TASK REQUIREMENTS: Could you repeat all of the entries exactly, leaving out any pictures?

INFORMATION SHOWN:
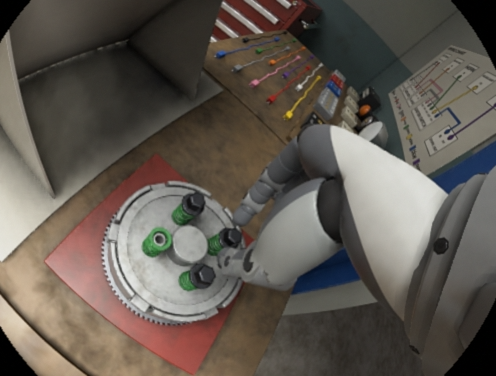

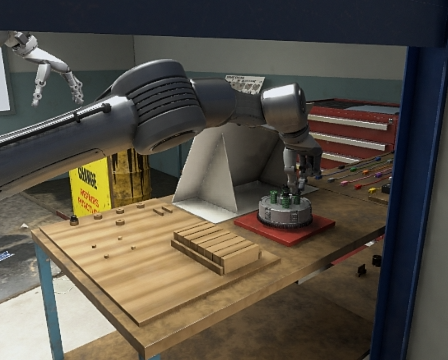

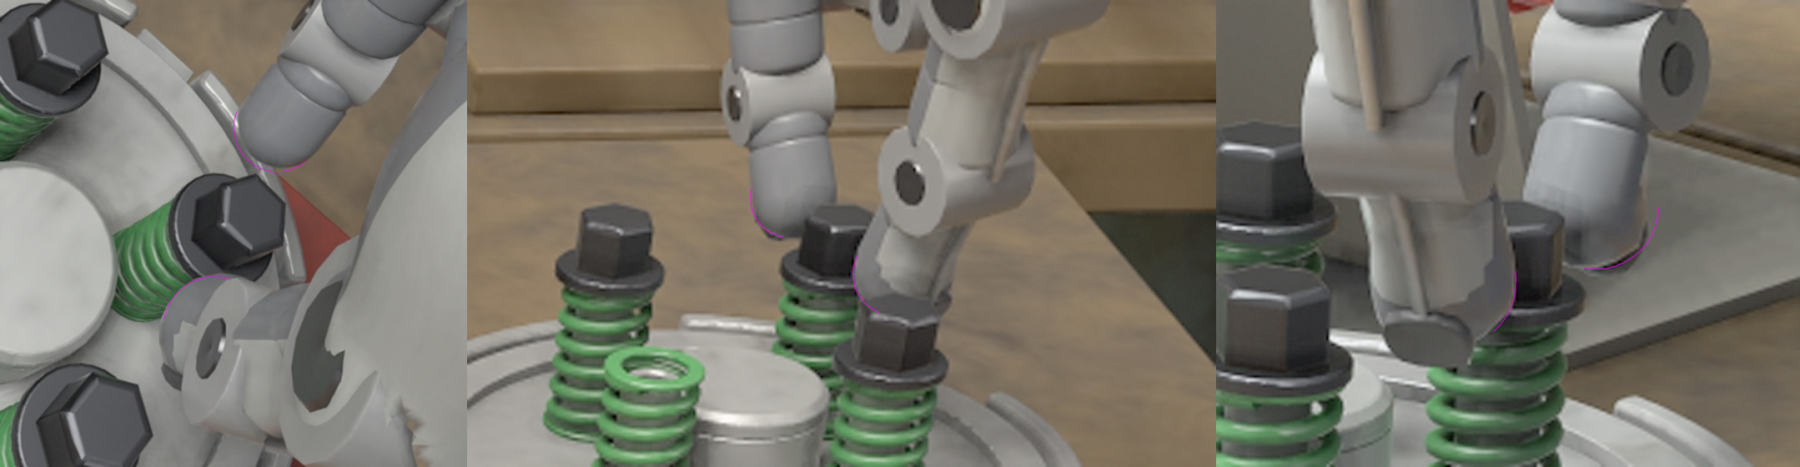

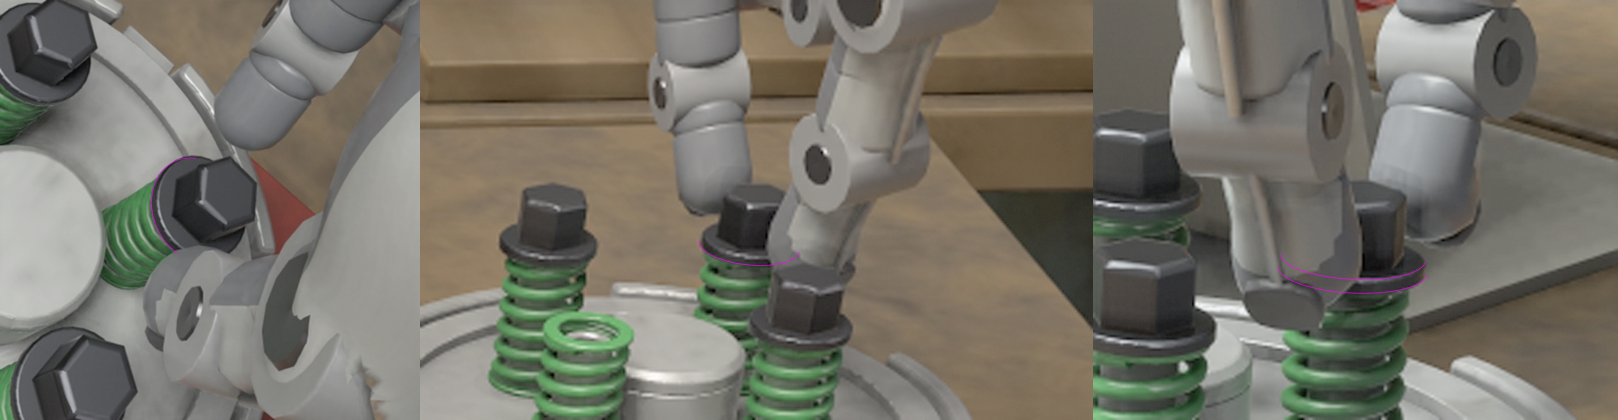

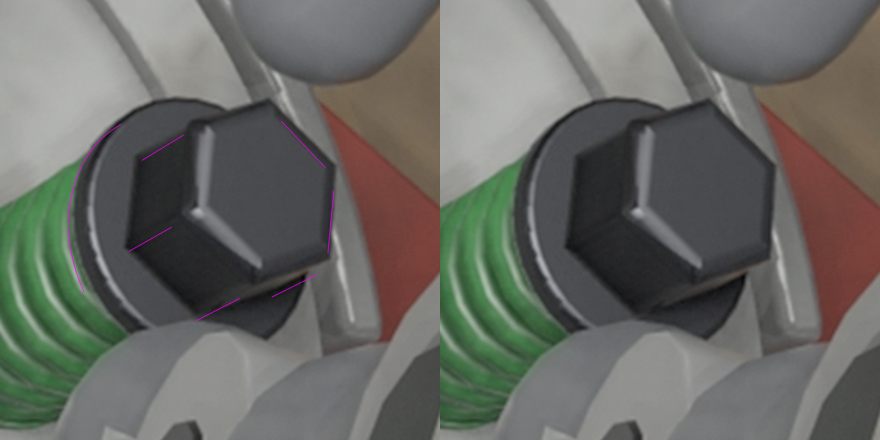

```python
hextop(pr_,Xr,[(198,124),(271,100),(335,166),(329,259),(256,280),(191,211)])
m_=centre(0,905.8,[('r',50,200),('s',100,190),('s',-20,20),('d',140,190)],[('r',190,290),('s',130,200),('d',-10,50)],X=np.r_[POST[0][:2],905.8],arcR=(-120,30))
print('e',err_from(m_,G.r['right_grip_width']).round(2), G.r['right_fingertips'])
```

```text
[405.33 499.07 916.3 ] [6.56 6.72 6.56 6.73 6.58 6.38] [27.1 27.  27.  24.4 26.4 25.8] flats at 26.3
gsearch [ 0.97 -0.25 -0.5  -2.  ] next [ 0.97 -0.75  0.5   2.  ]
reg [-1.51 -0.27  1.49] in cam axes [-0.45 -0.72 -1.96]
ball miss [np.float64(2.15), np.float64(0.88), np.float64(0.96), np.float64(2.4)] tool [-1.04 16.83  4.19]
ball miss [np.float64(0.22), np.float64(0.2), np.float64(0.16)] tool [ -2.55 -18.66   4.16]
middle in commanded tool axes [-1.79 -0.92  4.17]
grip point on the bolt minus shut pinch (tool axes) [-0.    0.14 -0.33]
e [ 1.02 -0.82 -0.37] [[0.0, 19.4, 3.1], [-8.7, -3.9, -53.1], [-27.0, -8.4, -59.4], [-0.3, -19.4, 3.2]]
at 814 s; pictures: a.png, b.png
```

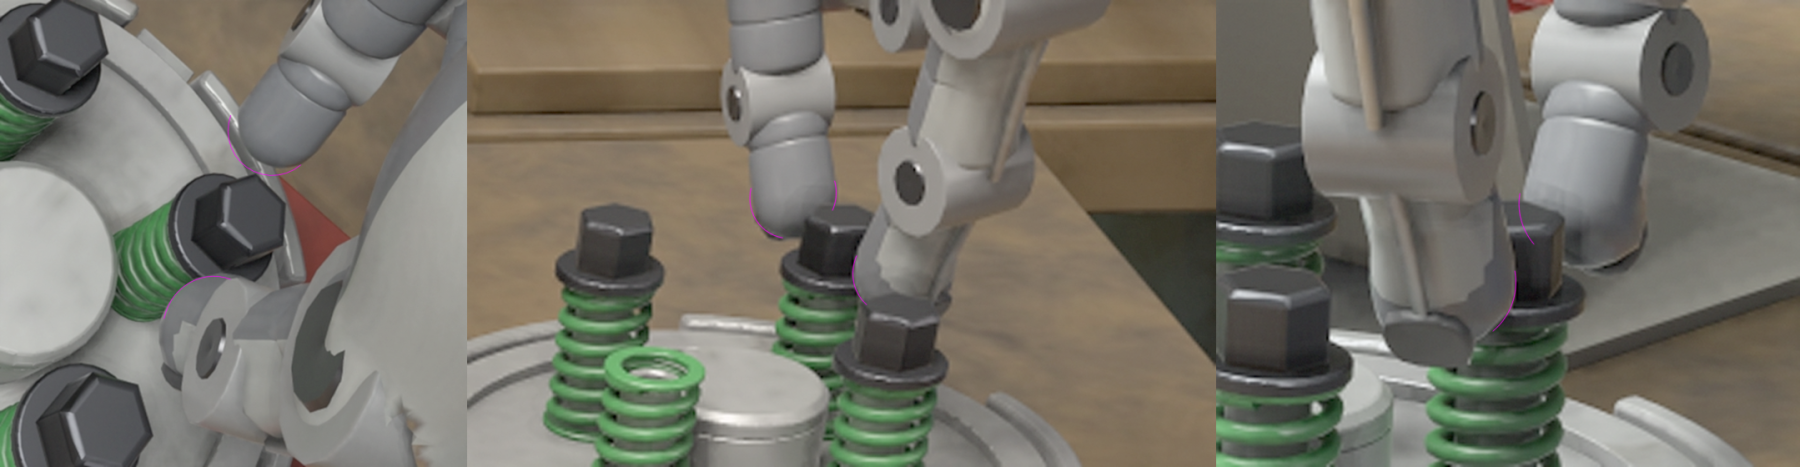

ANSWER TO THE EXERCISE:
```python
hextop(pr_,Xr,[(198,124),(271,100),(335,166),(329,259),(256,280),(191,211)])
m_=centre(0,905.8,[('r',50,200),('s',100,190),('s',-20,20),('d',140,190)],[('r',190,290),('s',130,200),('d',-10,50)],X=np.r_[POST[0][:2],905.8],arcR=(-120,30))
print('e',err_from(m_,G.r['right_grip_width']).round(2), G.r['right_fingertips'])
```

```text
[405.33 499.07 916.3 ] [6.56 6.72 6.56 6.73 6.58 6.38] [27.1 27.  27.  24.4 26.4 25.8] flats at 26.3
gsearch [ 0.97 -0.25 -0.5  -2.  ] next [ 0.97 -0.75  0.5   2.  ]
reg [-1.51 -0.27  1.49] in cam axes [-0.45 -0.72 -1.96]
ball miss [np.float64(2.15), np.float64(0.88), np.float64(0.96), np.float64(2.4)] tool [-1.04 16.83  4.19]
ball miss [np.float64(0.22), np.float64(0.2), np.float64(0.16)] tool [ -2.55 -18.66   4.16]
middle in commanded tool axes [-1.79 -0.92  4.17]
grip point on the bolt minus shut pinch (tool axes) [-0.    0.14 -0.33]
e [ 1.02 -0.82 -0.37] [[0.0, 19.4, 3.1], [-8.7, -3.9, -53.1], [-27.0, -8.4, -59.4], [-0.3, -19.4, 3.2]]
at 814 s; pictures: a.png, b.png
```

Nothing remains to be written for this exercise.